Après un passage à vide, un retour des africains à la LSE
« C’est après le passage à la LSE, en 2000, de Nelson Mandela, qui a rappelé le passé africain de l’institution, que nous avons réalisé l’importance des ressources académiques de l’école, avec plus d’une centaine de doctorants et de professeurs travaillant sur des sujets ayant trait au continent, mais de manière non coordonnée. Nous avons réalisé que nous ne les mettions pas suffisamment à disposition des universités, des chercheurs et des étudiants d’Afrique », explique Syerramia Willoughby.
« Et cette prise de conscience est survenue à un moment où le Royaume-Uni avait un regain d’intérêt pour les questions de gouvernance et de transparence, mises en avant notamment par les gouvernements des Premiers ministres travaillistes Tony Blair puis Gordon Brown, promoteurs de l’initiative pour la transparence des industries extractives et d’une nouvelle vision du développement, en quête de résultats tangibles », note le professeur Chris Alden, spécialiste des stratégies des puissantes émergentes sur le continent.

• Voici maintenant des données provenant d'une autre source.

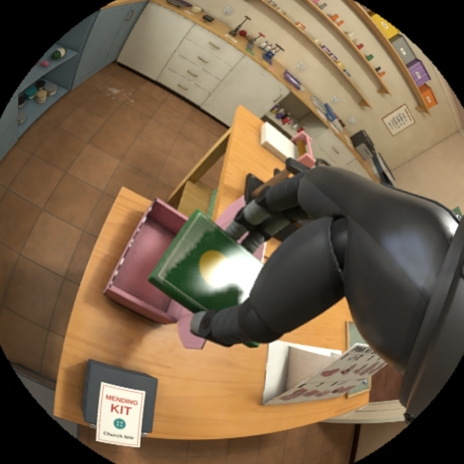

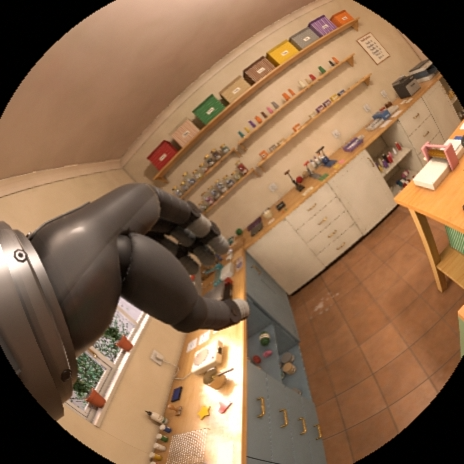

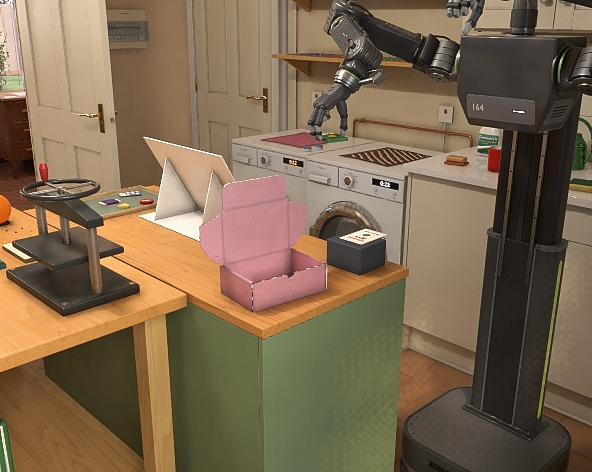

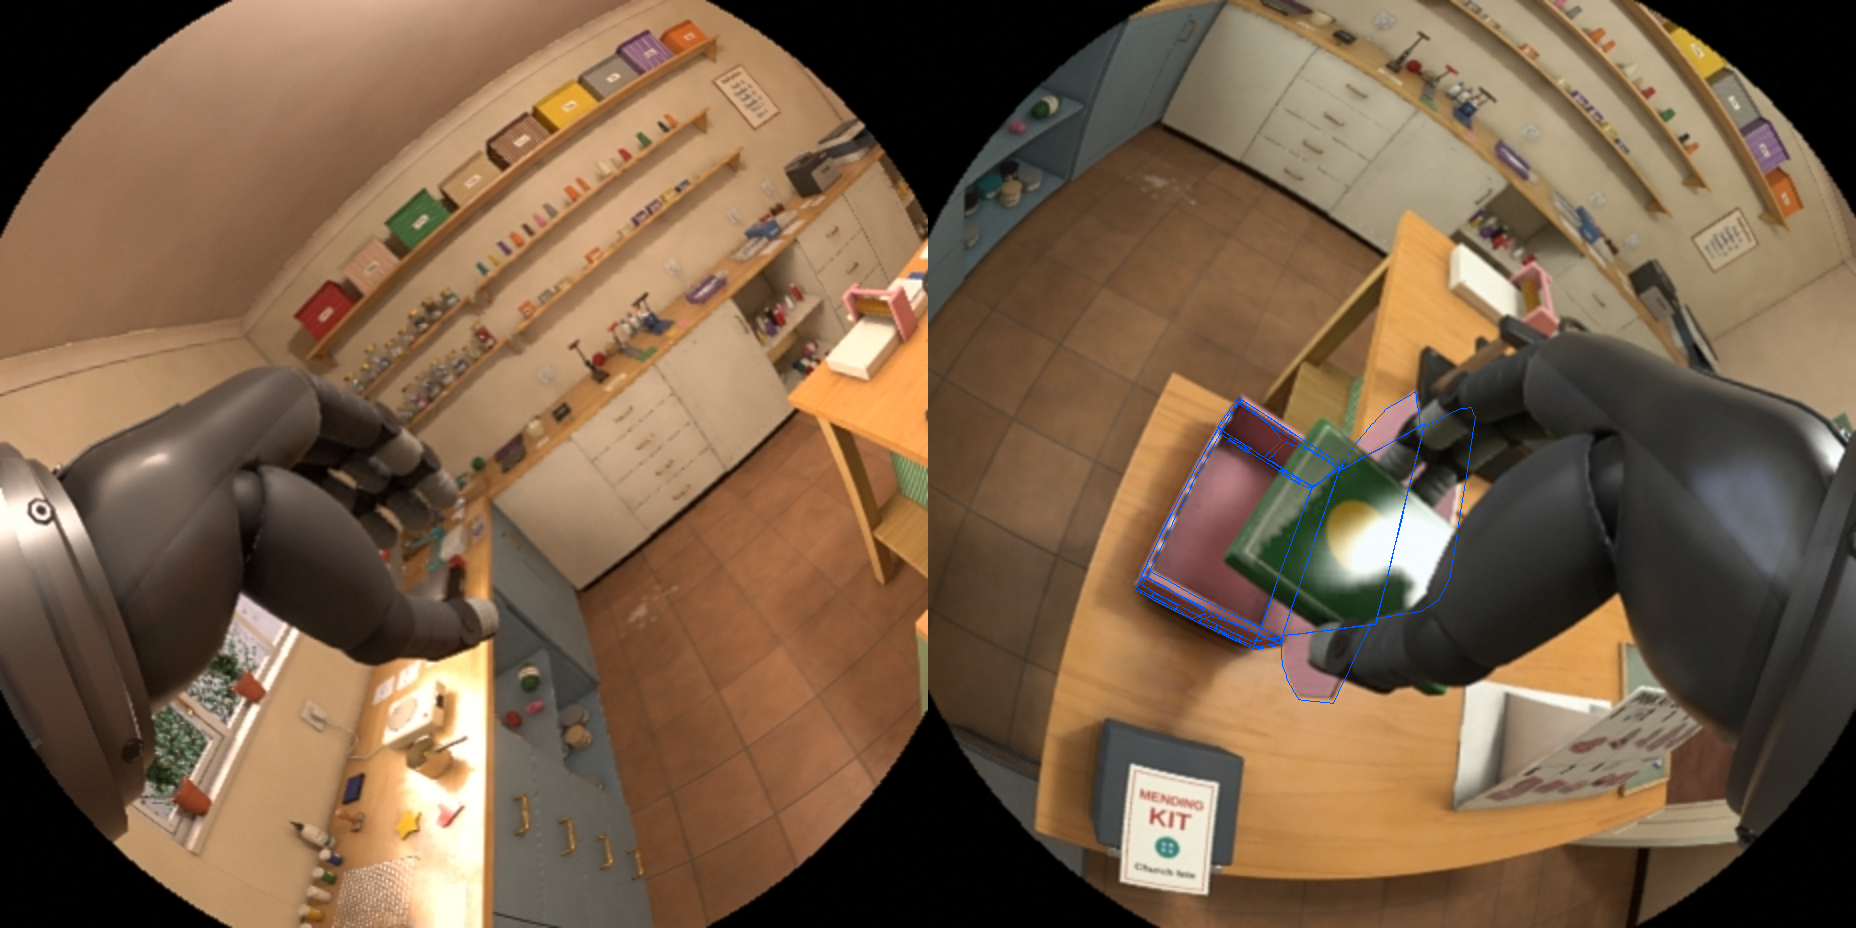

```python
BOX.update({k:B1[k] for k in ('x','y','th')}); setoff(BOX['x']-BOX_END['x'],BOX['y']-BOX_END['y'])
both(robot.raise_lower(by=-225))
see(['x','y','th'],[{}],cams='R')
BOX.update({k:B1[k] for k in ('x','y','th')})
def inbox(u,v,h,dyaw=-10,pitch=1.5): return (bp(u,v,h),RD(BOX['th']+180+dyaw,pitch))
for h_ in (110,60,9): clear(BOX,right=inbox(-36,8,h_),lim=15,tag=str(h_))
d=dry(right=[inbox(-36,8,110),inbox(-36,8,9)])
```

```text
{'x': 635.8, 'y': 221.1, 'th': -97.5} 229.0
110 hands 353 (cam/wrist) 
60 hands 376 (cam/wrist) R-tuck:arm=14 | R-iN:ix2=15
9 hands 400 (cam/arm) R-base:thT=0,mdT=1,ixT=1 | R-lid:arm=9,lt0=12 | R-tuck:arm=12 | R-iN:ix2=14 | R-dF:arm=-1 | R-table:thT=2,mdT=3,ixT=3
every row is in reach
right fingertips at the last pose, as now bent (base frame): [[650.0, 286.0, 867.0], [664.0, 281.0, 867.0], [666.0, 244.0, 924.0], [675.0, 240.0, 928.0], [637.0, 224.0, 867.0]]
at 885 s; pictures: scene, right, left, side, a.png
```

Pour changer la donne, l’Américain Craig Calhoun a lancé dès son arrivée à la tête de la LSE en 2012 une « initiative africaine », avec pour objectif de fédérer les énergies de l’école autour du continent, d’y renforcer les coopérations et d’augmenter la proportion de ses ressortissants au sein de l’établissement. Depuis, l’économiste malawite Thandika Mkandawire (lire ci-dessous), connu pour ses travaux sur les politiques publiques en Afrique, a pris le relais, assisté de Chris Alden.
Une intégration croissante de l’Afrique à la LSE
Dans ce cadre, la LSE a institué une summer school en partenariat avec l’université du Cap. Organisée chaque début juillet dans la ville sud-africaine, elle est consacrée aux enjeux modernes du continent et assurée par les professeurs des deux établissements pour une quarantaine de participants. « Cette session de trois semaines a été l’occasion de rencontrer d’autres étudiants africains, de travailler in situ et de manière approfondie », apprécie Marie-France Agblo.
L’école a aussi mis en place un sommet africain annuel au mois de mai, au cours duquel des chercheurs du continent sont invités à s’exprimer. Enfin, en 2013, elle a créé un master concernant le développement du continent et piloté par le professeur anglais Tim Allen.
« Nous voulons multiplier les échanges entre les différents départements de l’école et les universités africaines, notamment celles du Cap, d’Ibadan, au Nigeria, de Nairobi, au Kenya et de Mbarara, en Ouganda », indique Chris Alden. Aujourd’hui, les réseaux africains les plus actifs de la LSE sont ceux du Nigeria et de Maurice. « Nous souhaitons accueillir plus de doctorants afin qu’ils gagnent une exposition à l’international avant de revenir dans leur établissement d’origine, poursuit le professeur. Notre école peut apporter beaucoup sur des thèmes comme la politique étrangère, l’émergence de la Chine, de l’Inde et du Brésil en Afrique, la relation entre croissance et inégalités, la gestion de crise ou encore le droit constitutionnel. »
En 2016, la LSE vise même l’établissement d’un centre de recherche consacré à l’Afrique, installé dans son futur institut des affaires internationales, en cours de constitution.
Thandika Mkandawire
En 2010, Thandika Mkandawire, 74 ans, est devenu le premier professeur titulaire d’une chaire sur le développement de l’Afrique à la London School of Economics. Cet économiste malawite est l’une des figures phares parmi les hétérodoxes africains. Ses positions se situent souvent à l’opposé des politiques néolibérales prônées par les institutions de Bretton Woods.
Thandika Mkandawire, professeur en développement.